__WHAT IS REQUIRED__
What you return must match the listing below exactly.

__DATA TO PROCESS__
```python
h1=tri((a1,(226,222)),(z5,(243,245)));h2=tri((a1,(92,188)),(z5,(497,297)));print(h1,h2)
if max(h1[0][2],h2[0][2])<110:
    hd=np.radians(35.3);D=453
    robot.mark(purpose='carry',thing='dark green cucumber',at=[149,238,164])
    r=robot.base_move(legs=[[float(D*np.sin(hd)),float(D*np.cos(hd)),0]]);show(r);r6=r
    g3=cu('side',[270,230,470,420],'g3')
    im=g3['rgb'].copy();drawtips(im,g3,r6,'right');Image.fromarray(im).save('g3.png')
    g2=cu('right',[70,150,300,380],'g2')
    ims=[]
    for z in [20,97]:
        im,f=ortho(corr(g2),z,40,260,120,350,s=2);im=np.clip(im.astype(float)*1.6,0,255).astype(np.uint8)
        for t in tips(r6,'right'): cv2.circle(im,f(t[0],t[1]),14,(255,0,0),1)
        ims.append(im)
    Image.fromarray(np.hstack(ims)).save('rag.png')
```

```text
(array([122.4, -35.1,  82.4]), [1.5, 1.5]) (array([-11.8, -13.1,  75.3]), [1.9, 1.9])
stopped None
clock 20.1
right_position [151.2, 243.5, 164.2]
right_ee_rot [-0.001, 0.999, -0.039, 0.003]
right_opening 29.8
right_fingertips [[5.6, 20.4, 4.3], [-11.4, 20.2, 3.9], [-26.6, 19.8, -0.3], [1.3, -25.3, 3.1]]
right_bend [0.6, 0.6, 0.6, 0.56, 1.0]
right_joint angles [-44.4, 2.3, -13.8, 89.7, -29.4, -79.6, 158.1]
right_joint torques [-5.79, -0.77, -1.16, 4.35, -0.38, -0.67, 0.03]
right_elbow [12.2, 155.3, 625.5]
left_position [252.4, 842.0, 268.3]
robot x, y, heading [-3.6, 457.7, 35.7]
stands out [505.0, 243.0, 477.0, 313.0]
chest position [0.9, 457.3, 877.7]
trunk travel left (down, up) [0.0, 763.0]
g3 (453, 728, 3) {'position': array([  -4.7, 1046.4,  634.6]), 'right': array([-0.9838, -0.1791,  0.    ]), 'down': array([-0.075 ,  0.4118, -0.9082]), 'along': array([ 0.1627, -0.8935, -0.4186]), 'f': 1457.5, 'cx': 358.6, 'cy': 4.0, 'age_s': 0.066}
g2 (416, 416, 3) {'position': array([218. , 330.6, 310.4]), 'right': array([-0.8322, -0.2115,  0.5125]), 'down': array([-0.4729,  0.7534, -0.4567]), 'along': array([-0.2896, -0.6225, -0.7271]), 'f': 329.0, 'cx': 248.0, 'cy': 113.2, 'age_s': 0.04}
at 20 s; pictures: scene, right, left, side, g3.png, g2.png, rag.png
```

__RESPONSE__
```python
h1=tri((a1,(226,222)),(z5,(243,245)));h2=tri((a1,(92,188)),(z5,(497,297)));print(h1,h2)
if max(h1[0][2],h2[0][2])<110:
    hd=np.radians(35.3);D=453
    robot.mark(purpose='carry',thing='dark green cucumber',at=[149,238,164])
    r=robot.base_move(legs=[[float(D*np.sin(hd)),float(D*np.cos(hd)),0]]);show(r);r6=r
    g3=cu('side',[270,230,470,420],'g3')
    im=g3['rgb'].copy();drawtips(im,g3,r6,'right');Image.fromarray(im).save('g3.png')
    g2=cu('right',[70,150,300,380],'g2')
    ims=[]
    for z in [20,97]:
        im,f=ortho(corr(g2),z,40,260,120,350,s=2);im=np.clip(im.astype(float)*1.6,0,255).astype(np.uint8)
        for t in tips(r6,'right'): cv2.circle(im,f(t[0],t[1]),14,(255,0,0),1)
        ims.append(im)
    Image.fromarray(np.hstack(ims)).save('rag.png')
```

```text
(array([122.4, -35.1,  82.4]), [1.5, 1.5]) (array([-11.8, -13.1,  75.3]), [1.9, 1.9])
stopped None
clock 20.1
right_position [151.2, 243.5, 164.2]
right_ee_rot [-0.001, 0.999, -0.039, 0.003]
right_opening 29.8
right_fingertips [[5.6, 20.4, 4.3], [-11.4, 20.2, 3.9], [-26.6, 19.8, -0.3], [1.3, -25.3, 3.1]]
right_bend [0.6, 0.6, 0.6, 0.56, 1.0]
right_joint angles [-44.4, 2.3, -13.8, 89.7, -29.4, -79.6, 158.1]
right_joint torques [-5.79, -0.77, -1.16, 4.35, -0.38, -0.67, 0.03]
right_elbow [12.2, 155.3, 625.5]
left_position [252.4, 842.0, 268.3]
robot x, y, heading [-3.6, 457.7, 35.7]
stands out [505.0, 243.0, 477.0, 313.0]
chest position [0.9, 457.3, 877.7]
trunk travel left (down, up) [0.0, 763.0]
g3 (453, 728, 3) {'position': array([  -4.7, 1046.4,  634.6]), 'right': array([-0.9838, -0.1791,  0.    ]), 'down': array([-0.075 ,  0.4118, -0.9082]), 'along': array([ 0.1627, -0.8935, -0.4186]), 'f': 1457.5, 'cx': 358.6, 'cy': 4.0, 'age_s': 0.066}
g2 (416, 416, 3) {'position': array([218. , 330.6, 310.4]), 'right': array([-0.8322, -0.2115,  0.5125]), 'down': array([-0.4729,  0.7534, -0.4567]), 'along': array([-0.2896, -0.6225, -0.7271]), 'f': 329.0, 'cx': 248.0, 'cy': 113.2, 'age_s': 0.04}
at 20 s; pictures: scene, right, left, side, g3.png, g2.png, rag.png
```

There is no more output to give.